Après une séance de musculation, un entraînement de course à pied ou un HYROX, les courbatures font souvent partie du paysage. Pourtant, certaines études suggèrent que les femmes ressentiraient des douleurs musculaires moins importantes que les hommes après certains types d'efforts.

Faut-il en conclure que les femmes récupèrent mieux ? Pas si vite. Les courbatures sont un phénomène complexe, influencé par de nombreux facteurs : le type d'exercice, le niveau d'entraînement, les hormones, mais aussi la perception individuelle de la douleur.

Alors, les femmes ont-elles vraiment moins de courbatures ? Et si oui, pourquoi ? Voici ce que montrent les recherches scientifiques.

Table des matières

Que sont réellement les courbatures ?

Contrairement à une idée reçue, les courbatures ne sont pas dues à une accumulation d'acide lactique.

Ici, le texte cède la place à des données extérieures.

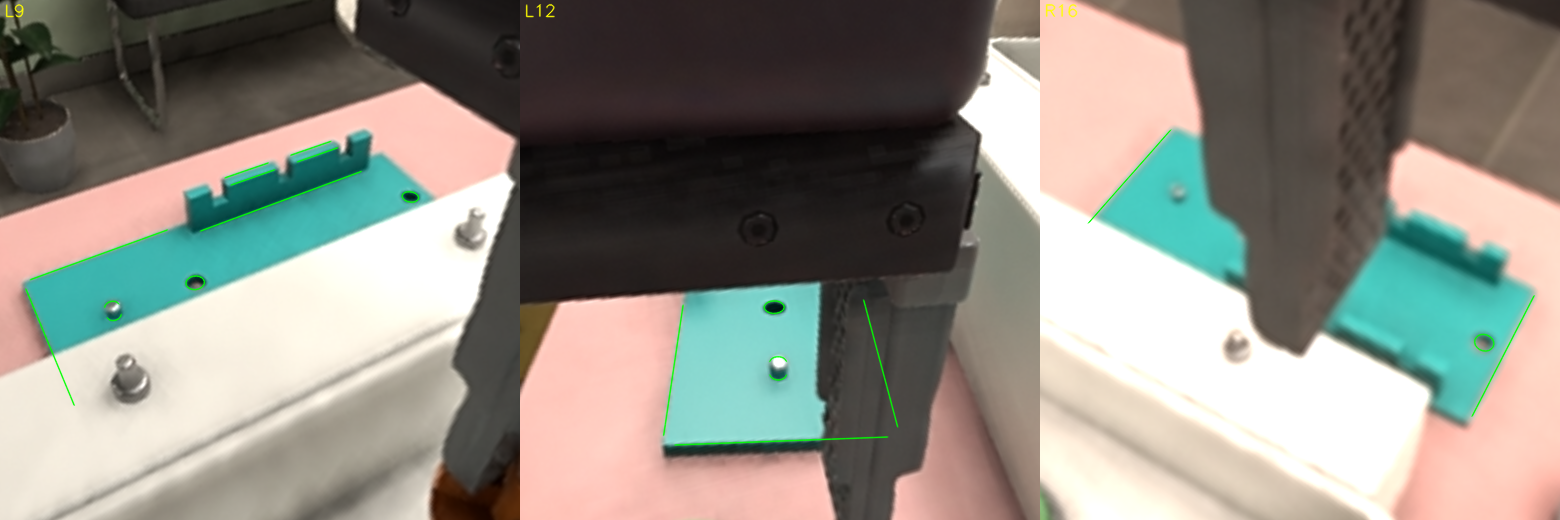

Elles correspondent à des douleurs musculaires d'apparition retardée, également appelées DOMS (Delayed Onset Muscle Soreness).

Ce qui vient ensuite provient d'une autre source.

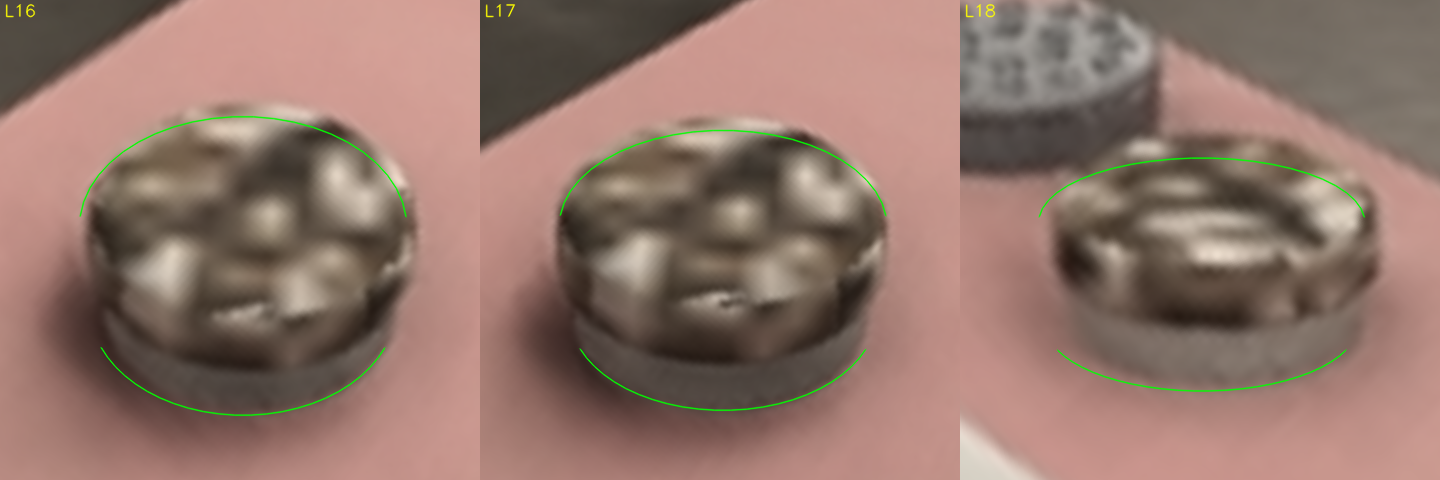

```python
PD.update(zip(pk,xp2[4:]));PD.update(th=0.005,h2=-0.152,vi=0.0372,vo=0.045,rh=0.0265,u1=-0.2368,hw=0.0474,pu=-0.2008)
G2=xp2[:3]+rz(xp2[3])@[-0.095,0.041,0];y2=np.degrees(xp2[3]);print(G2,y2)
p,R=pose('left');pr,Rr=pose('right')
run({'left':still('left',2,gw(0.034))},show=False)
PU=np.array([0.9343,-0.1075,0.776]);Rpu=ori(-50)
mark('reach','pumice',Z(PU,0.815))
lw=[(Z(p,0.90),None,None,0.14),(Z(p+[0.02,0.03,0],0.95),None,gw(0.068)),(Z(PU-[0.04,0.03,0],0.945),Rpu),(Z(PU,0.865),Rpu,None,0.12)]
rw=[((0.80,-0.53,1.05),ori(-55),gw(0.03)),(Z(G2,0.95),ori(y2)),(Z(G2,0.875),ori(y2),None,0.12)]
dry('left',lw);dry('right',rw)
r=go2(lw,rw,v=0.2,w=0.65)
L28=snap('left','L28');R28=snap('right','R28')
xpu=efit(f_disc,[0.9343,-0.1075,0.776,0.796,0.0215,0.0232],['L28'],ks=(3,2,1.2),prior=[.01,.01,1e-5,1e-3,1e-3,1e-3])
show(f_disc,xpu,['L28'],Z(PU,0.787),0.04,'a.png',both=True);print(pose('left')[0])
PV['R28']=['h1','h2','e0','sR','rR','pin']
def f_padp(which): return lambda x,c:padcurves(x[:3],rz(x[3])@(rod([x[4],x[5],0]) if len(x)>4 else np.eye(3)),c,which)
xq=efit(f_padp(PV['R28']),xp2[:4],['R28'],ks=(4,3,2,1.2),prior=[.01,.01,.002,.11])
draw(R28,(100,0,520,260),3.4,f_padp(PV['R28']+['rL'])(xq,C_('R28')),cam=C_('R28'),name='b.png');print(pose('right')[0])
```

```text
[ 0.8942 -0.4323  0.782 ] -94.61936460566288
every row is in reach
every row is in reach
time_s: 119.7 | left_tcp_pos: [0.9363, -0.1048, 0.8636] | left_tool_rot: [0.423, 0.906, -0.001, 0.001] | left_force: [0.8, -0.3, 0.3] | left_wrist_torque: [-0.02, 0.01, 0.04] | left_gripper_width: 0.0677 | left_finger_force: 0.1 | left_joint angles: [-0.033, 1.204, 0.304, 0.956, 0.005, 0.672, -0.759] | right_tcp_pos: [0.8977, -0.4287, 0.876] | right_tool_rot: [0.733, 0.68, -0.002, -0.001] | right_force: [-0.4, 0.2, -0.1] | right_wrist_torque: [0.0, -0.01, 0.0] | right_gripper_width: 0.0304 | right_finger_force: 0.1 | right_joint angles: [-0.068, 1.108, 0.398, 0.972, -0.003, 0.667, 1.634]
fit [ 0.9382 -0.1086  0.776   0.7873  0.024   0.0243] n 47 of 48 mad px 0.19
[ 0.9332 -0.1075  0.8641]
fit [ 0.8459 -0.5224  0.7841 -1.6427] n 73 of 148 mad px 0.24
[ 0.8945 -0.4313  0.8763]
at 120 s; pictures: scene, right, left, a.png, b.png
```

Elles apparaissent généralement entre 12 et 24 heures après un effort inhabituel, atteignent leur intensité maximale entre 24 et 72 heures, puis disparaissent progressivement.

Les courbatures sont principalement liées aux micro-lésions provoquées par certains exercices, notamment ceux comportant une forte composante excentrique. C'est le cas, par exemple :

  • des squats ;
  • des fentes ;
  • des descentes en course à pied ;
  • des tractions ;
  • des mouvements de musculation réalisés lentement en phase de descente.

Ces micro-lésions déclenchent ensuite une réponse inflammatoire normale qui participe au processus de réparation et d'adaptation du muscle.

 

Les femmes ont-elles vraiment moins de courbatures ?

La réponse est plus nuancée qu'on pourrait le croire.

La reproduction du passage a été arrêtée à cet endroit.